EU MiCA-Klassifizierung
Crypto-Asset ohne identifizierbaren Emittenten
Ein Rechtsgutachten von LEXR Germany Rechtsanwalts GmbH bestätigt, dass Frankencoin als Crypto-Asset gemäss der EU-Verordnung über Märkte für Kryptowerte (MiCA) qualifiziert. Aufgrund seiner dezentralen Natur gelten die regulatorischen Anforderungen, die typischerweise Stablecoin-Emittenten auferlegt werden, nicht.
Dezentrales Protokoll
ZCHF wird durch ein dezentrales Protokoll generiert, das nicht zentral von einer juristischen Person, einem Unternehmen oder einer natürlichen Person organisiert oder kontrolliert wird – es gibt keinen 'identifizierbaren Emittenten'.
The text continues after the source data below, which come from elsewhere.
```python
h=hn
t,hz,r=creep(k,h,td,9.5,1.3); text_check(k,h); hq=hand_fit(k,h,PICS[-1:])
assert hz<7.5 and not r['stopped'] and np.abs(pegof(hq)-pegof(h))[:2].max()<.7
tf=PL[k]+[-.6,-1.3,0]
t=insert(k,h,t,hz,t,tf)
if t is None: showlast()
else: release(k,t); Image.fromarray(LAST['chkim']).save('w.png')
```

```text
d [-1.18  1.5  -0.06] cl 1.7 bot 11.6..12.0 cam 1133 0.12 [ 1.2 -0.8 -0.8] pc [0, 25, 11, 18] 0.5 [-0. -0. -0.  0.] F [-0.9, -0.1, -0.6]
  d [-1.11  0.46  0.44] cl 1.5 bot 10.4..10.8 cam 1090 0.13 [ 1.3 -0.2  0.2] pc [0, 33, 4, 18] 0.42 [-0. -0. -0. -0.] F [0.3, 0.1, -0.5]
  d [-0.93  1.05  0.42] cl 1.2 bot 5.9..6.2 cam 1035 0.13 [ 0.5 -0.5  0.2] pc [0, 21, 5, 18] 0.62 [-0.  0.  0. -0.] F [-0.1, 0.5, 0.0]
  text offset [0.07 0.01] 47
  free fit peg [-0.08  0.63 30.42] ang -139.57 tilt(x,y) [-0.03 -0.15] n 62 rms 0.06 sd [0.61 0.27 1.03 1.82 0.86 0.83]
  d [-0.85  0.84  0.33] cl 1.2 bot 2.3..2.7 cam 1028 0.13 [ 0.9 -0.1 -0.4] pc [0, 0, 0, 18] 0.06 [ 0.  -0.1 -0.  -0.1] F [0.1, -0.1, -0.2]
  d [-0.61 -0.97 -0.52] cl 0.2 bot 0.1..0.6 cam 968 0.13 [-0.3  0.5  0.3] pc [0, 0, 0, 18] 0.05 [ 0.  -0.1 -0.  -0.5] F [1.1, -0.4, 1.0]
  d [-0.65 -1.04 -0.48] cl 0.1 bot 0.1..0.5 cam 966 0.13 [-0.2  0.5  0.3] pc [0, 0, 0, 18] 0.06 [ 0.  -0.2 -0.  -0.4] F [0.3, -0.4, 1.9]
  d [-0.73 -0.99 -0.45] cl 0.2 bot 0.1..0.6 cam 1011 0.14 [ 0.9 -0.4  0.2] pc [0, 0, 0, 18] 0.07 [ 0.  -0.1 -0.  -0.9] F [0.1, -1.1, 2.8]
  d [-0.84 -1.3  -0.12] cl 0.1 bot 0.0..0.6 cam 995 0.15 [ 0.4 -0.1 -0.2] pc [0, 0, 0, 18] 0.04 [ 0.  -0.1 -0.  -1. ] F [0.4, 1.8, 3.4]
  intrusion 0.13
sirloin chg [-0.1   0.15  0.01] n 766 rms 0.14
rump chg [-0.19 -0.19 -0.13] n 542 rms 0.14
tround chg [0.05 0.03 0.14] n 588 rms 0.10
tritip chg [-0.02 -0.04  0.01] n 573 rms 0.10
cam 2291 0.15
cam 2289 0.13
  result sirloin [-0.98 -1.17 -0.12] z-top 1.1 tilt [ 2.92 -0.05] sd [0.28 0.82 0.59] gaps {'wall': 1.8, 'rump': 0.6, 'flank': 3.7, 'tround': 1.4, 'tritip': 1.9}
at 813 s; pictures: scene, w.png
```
Kein White Paper erforderlich
Die in MiCA Titel II, III und IV festgelegten Pflichten gelten nicht für ZCHF. Das bedeutet, es besteht keine Verpflichtung zur Erstellung eines Crypto-Asset-White-Papers.
Kein Finanzinstrument
ZCHF qualifiziert nicht als übertragbares Wertpapier oder Finanzinstrument gemäss MiFID II. Er repräsentiert weder Eigentum, Schulden noch Derivate.
CASP-Compliance
Crypto-Asset-Service-Provider, die Dienstleistungen im Zusammenhang mit ZCHF anbieten, unterliegen weiterhin MiCA, sind aber nicht verpflichtet, ein White Paper für ZCHF zu erstellen.
Zusammenfassung
Beide Rechtsgutachten bestätigen, dass Frankencoin frei für Zahlungen und Transaktionen verwendet werden kann. Das dezentrale, oracle-freie Design des Protokolls bedeutet, dass es ohne die regulatorischen Belastungen operiert, die typischerweise mit zentralisierten Stablecoin-Emittenten verbunden sind, während es gleichzeitig die vollständige rechtliche Compliance sowohl in der Schweiz als auch in der Europäischen Union aufrechterhält.
Haftungsausschluss
Die Informationen auf dieser Seite fassen unabhängige Rechtsgutachten zusammen und stellen keine Rechtsberatung dar. Es besteht weiterhin regulatorische Unsicherheit in Bezug auf dezentrale Finanzanwendungen. Bitte konsultieren Sie die Originaldokumente und suchen Sie professionelle Rechtsberatung für Ihre spezifische Situation.